Jamie McDowall

Personal information
- Full name: James Ian McDowall
- Born: 9 December 1947 (age 78) Sutton Coldfield, Warwickshire, England
- Batting: Right-handed
- Role: Wicket-keeper

Domestic team information
- 1969–1973: Warwickshire
- 1969–1970: Cambridge University

Career statistics
| Competition | First-class | List A |
| Matches | 29 | 2 |
| Runs scored | 811 | 1 |
| Batting average | 16.89 | 1.00 |
| 100s/50s | –/2 | –/– |
| Top score | 89 | 1 |
| Balls bowled | – | – |
| Wickets | – | – |
| Bowling average | – | – |
| 5 wickets in innings | – | – |
| 10 wickets in match | – | – |
| Best bowling | – | – |
| Catches/stumpings | 50/3 | 4/– |
- Source: Cricinfo, 14 July 2012

= Jamie McDowall =

English cricketer

James Ian McDowall (born 9 December 1947) is a former English cricketer. McDowall was a right-handed batsman who fielded as a wicket-keeper.

Jamie McDowall was born at Sutton Coldfield, Warwickshire, and was educated at Rugby School and Fitzwilliam College, Cambridge. He made his first-class debut for Cambridge University against Nottinghamshire at Fenner's in 1969. He played first-class cricket for Cambridge University in 1969 and 1970, making a total of seventeen first-class appearances, the last of which came against Warwickshire. In his seventeen matches, he scored a total of 446 runs at an average of 14.86, with a high score of 62. This score was his only half century for the university and came against Leicestershire in 1969. He also took 26 catches and made a single stumping. He gained a Blue in cricket during his time at Cambridge.

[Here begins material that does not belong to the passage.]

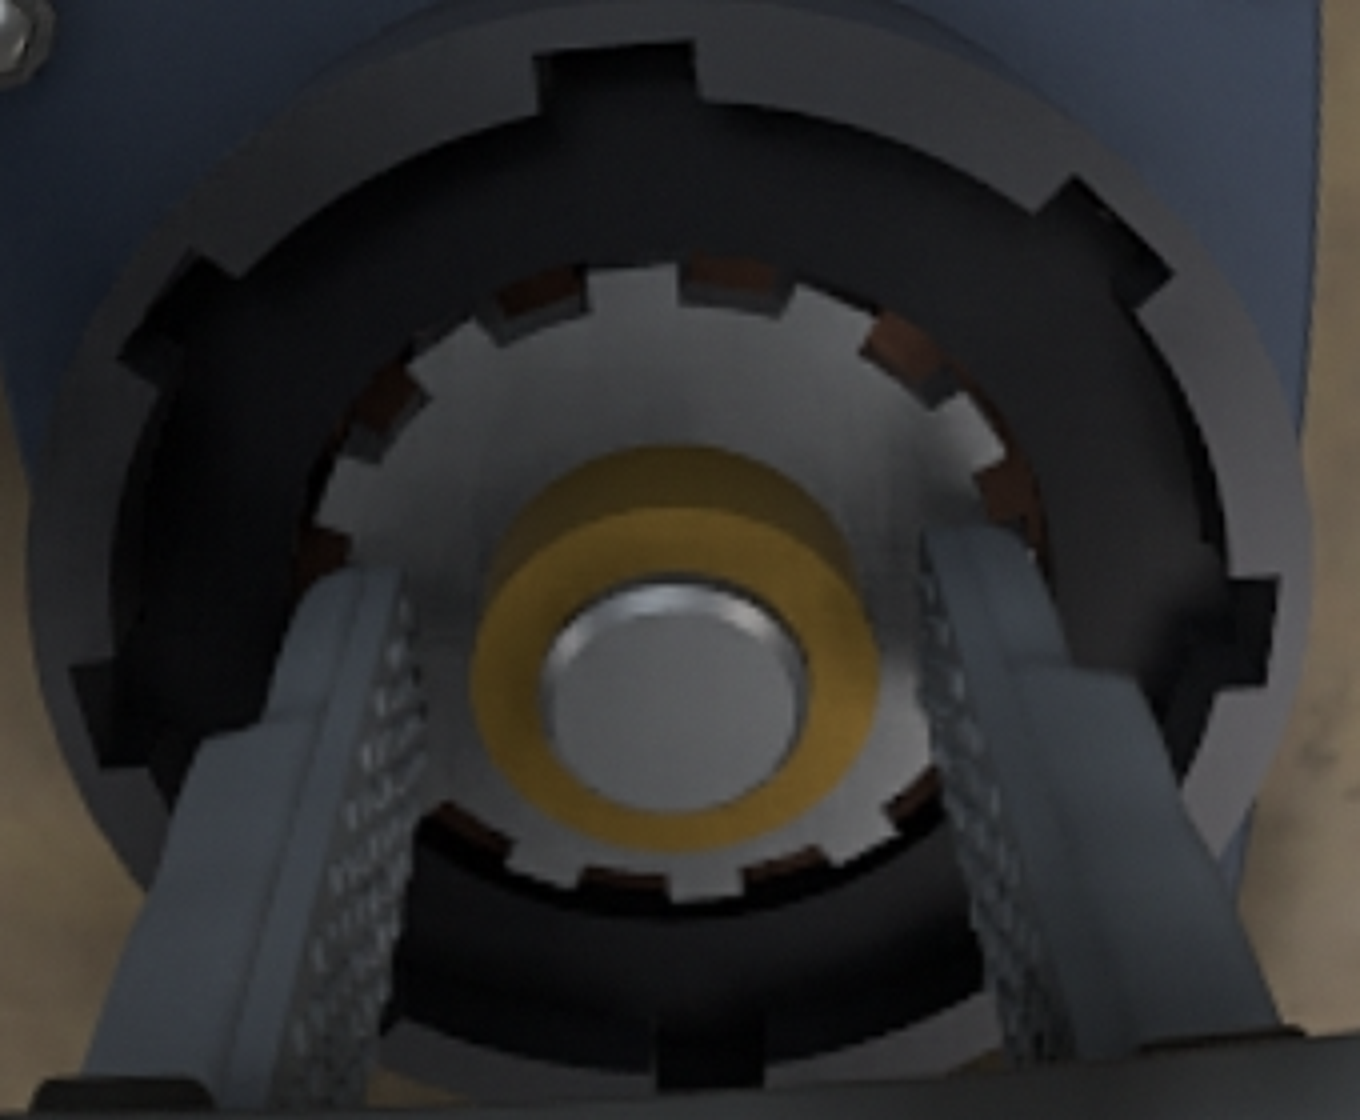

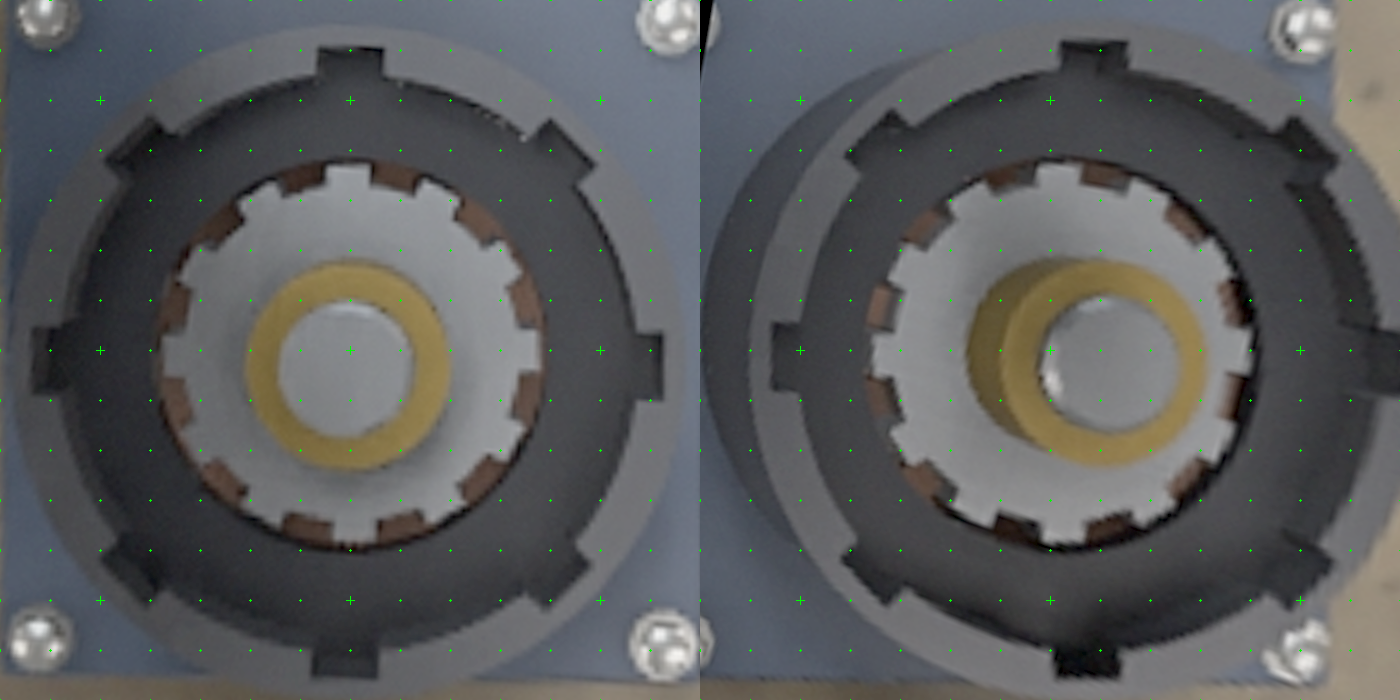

It was also in 1969 that he made his debut for Warwickshire in a first-class match against Somerset in the County Championship at Clarence Park, Weston-super-Mare. He made eleven further first-class appearances for Warwickshire, the last of which came against Lancashire in the 1973 County Championship. In his twelve first-class appearances for the county, he scored 365 runs at an average of 20.27, with a high score of 89. This score was his only half century for Warwickshire and came against Oxford University in 1973. He also took 24 catches and made 2 stumpings. McDowall also made two List A appearances for Warwickshire in the 1973 John Player League against Middlesex and Somerset. The presence of first choice wicket-keeper Alan Smith in the Warwickshire side limited his appearances in the first eleven. He left Warwickshire at the end of the 1974 season.

He later served in various positions in Warwickshire's administration.